Monday, October 3, 2011

why Flannery O'Connor?

She was an awkward smart aleck from the South that wrote stark, true stories. She loved birds. She went to Mass everyday during Iowa's Writer's Conference. She knew she was brilliant, and honored her genius through hard work and a monastic lifestyle. It wasn't hubris, it was focus. She lived a determined life. She thought deeply about faith, life and God. There's nothing frou-frou about her. Apparently, she had a very nasal Southern drawl and the drollest sense of humor around. She died of Lupus at a young age and didn't seem to bury herself with self pity. She wasn't pretty in a culture that judged women by that sole criterium; she didn't care. She had some very deep, lifelong friendships.‎ She loved people, but her love lacked sentimentality. She believed in the power and value of art. She strove for perfection. She believed in sin. She makes Christianity appealing for those of us who aren't nice.

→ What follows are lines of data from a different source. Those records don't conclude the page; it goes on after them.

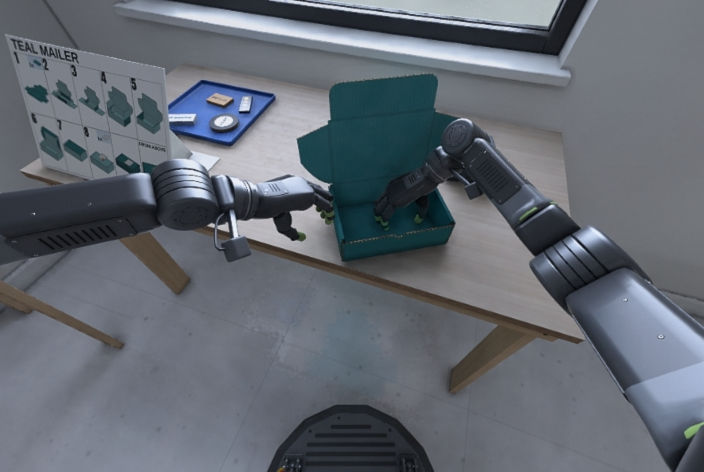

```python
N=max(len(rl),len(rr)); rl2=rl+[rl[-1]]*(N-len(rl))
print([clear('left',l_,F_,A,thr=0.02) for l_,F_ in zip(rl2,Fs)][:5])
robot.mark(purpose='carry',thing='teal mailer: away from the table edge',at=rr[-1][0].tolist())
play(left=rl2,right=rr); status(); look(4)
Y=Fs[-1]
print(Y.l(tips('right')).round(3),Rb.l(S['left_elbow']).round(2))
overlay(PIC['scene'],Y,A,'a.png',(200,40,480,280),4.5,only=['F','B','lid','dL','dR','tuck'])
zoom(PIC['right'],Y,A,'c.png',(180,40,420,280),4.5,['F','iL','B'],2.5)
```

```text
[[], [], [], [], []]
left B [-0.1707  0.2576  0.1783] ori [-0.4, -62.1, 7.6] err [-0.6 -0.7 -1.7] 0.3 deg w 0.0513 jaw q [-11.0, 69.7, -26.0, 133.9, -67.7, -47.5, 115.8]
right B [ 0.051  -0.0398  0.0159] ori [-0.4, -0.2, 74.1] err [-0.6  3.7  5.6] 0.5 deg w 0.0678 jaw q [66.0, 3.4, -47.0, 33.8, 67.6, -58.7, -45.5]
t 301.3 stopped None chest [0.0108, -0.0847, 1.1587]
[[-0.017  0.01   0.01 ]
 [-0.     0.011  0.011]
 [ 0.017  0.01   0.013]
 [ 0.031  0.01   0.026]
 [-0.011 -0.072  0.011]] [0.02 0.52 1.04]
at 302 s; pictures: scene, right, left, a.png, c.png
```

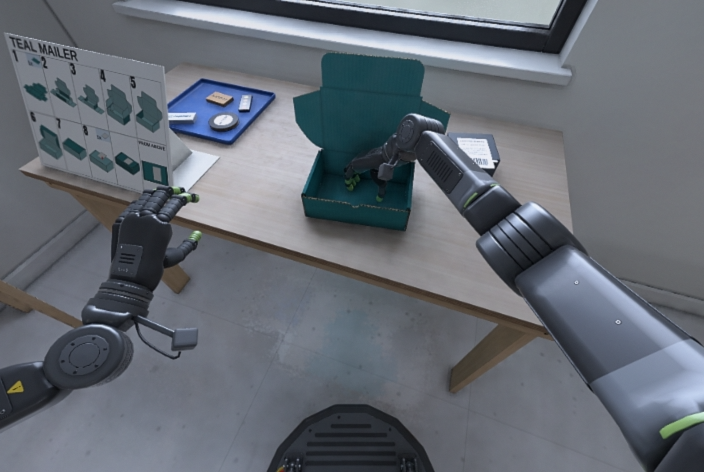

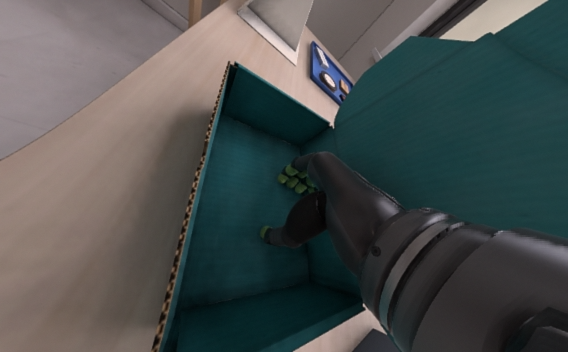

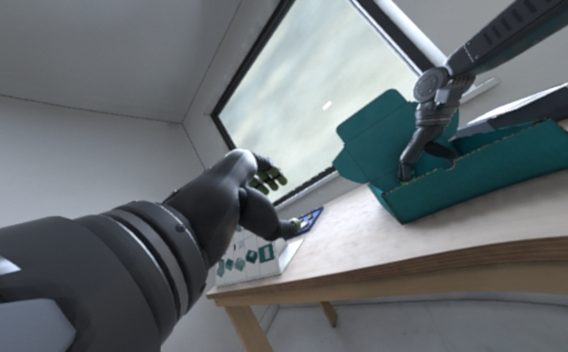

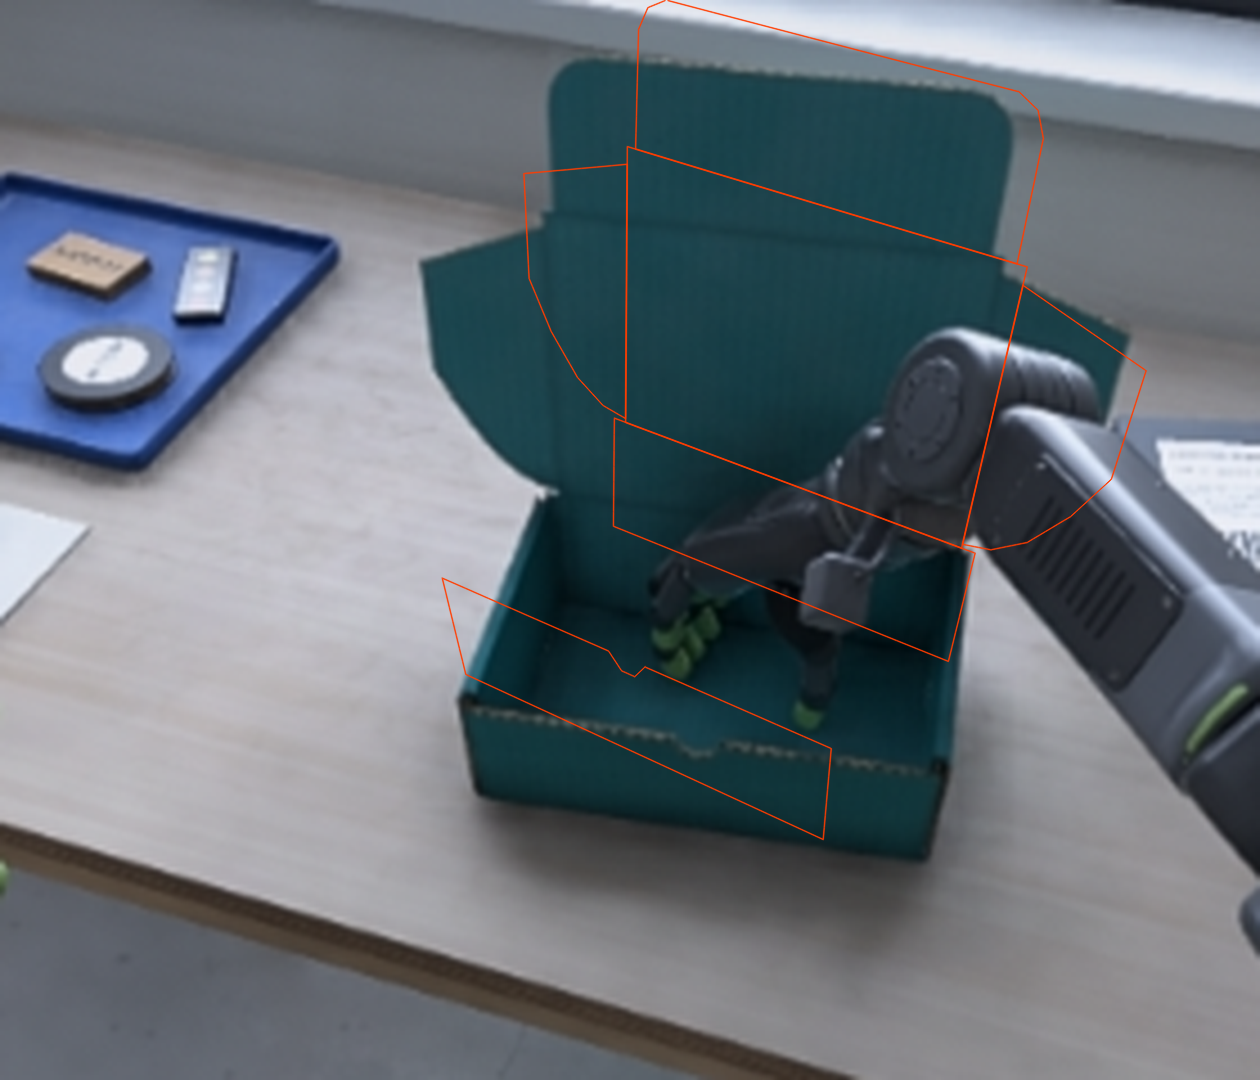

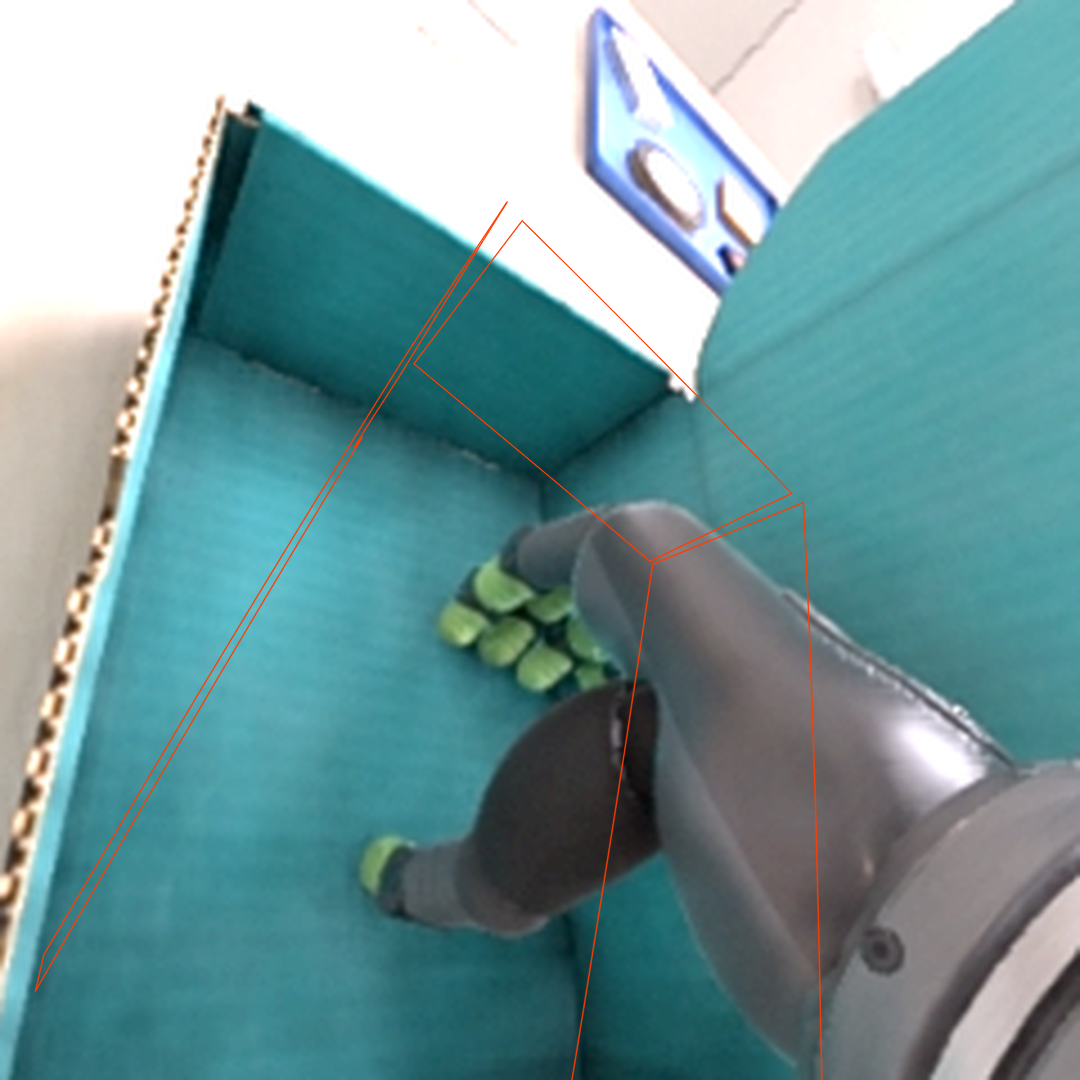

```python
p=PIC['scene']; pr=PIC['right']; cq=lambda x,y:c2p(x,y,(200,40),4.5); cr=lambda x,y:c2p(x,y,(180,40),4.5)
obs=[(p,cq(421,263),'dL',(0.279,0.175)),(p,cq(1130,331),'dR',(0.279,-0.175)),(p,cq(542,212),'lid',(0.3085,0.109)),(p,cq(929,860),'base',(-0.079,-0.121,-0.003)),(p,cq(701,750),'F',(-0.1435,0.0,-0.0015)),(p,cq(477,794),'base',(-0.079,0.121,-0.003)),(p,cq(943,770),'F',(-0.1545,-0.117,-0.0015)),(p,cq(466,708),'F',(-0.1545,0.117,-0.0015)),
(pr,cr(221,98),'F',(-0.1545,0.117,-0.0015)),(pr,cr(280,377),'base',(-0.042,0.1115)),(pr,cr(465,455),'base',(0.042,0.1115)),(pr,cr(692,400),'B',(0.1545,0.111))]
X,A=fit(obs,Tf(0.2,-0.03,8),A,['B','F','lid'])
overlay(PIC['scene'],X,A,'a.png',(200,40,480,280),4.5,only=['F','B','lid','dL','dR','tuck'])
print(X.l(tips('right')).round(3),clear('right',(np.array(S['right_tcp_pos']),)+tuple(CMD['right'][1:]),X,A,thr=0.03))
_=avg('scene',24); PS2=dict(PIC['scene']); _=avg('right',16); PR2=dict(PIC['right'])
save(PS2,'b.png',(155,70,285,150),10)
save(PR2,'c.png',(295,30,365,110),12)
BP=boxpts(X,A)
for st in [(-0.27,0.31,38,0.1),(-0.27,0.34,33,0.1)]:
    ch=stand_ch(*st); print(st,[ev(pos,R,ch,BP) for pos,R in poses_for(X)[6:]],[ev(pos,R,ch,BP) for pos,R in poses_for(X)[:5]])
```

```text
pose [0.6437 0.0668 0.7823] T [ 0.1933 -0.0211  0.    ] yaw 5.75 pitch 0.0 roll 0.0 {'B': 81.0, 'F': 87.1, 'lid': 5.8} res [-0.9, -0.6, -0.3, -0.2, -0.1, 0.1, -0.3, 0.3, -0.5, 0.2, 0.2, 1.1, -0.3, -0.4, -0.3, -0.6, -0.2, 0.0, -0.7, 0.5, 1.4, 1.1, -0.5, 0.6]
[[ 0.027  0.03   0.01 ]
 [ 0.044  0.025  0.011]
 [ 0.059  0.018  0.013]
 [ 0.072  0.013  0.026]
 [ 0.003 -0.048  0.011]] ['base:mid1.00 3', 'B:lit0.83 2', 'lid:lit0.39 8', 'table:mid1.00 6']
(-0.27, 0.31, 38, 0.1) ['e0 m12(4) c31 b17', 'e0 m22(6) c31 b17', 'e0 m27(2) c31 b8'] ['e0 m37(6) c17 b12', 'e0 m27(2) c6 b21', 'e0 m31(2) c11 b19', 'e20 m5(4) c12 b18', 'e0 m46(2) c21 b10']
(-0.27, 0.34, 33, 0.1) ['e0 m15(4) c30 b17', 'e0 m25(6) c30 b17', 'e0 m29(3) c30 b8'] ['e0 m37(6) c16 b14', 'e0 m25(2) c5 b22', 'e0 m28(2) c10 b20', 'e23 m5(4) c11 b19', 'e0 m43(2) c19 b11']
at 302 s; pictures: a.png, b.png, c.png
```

She makes me want to write a short story. She makes me do a double take on my everyday experience.

Quotations:

"The truth will make you odd."

"You tell a story because a statement would be inadequate. When anybody asks what a story is about, the only proper thing is to tell them to read the story. The meaning of fiction is not abstract meaning but experienced reading, and the purpose of making statements about the meaning of a story is only to help you experience that meaning more fully."